Fighting off negative publicity

25th September, 2007

Biofuels have received a whole raft of bad press in recent months - but is any of it deserved?

Earlier this year a UK free commuter newspaper, Metro, carried the headline, 'Biofuels are not our saviour'. The piece followed the release of a UN report on sustainable energy and quoted Friends of the Earth campaigner Ed Matthew who said: 'We are struggling to feed people and suddenly we want to start feeding our cars on crops. If this is done it could cause dramatic social and environmental problems.'

Almuth Ernstig of Biofuelwatch also said: 'Food security, local communities and bio-diversity are all under threat.'

This year has seen the public debate move rapidly from the situation in which biofuels were seen as the answer to carbon emissions from transport fuels. Now the rush towards biofuel production is portrayed as diverting land from growing food crops, depriving the hungry of food, pushing up food prices and causing untold ecological damage in countries growing crops such as soya and palm for biodiesel production. Headlines such as: 'Surge in biofuel production pushes up food prices', 'Corn will not save the planet', 'The Biofuel Timebomb', and 'The Great Green Con' have all contributed to the overall impression that biofuels are now a bad thing. It seems the NGOs believe that the UK government's pursuit of targets for inclusion of biofuels under the Renewable Transport Fuel Obligation (RTFO), and the EU's targets of 10% voluntary inclusion by 2010, and 10% obligatory by 2020, is poorly thought out. As such, the introduction of these targets is currently being opposed by a number of them.
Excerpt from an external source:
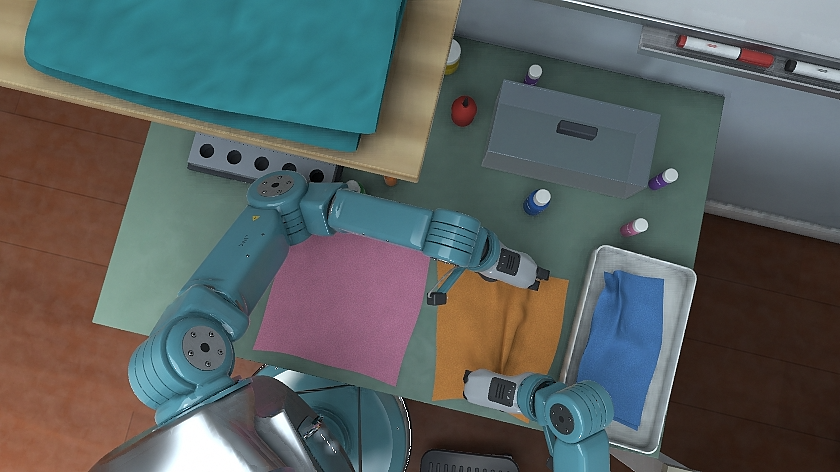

However, positive slanted pieces did appear in July in The Times in the UK on the use of jatropha for biodiesel, highlighting UK-based biodiesel producer D1 Oils' plans. The UK Sunday Times also explained how growing crops for biofuels was helping to put one farmer back into profitability. These are possibly the first signs of fight-back on behalf of the growers and processors, which believe that biofuels can be produced in a sustainable way, without damaging the environment, and providing exactly the kind of greenhouse gas savings which are needed to help to meet climate change targets.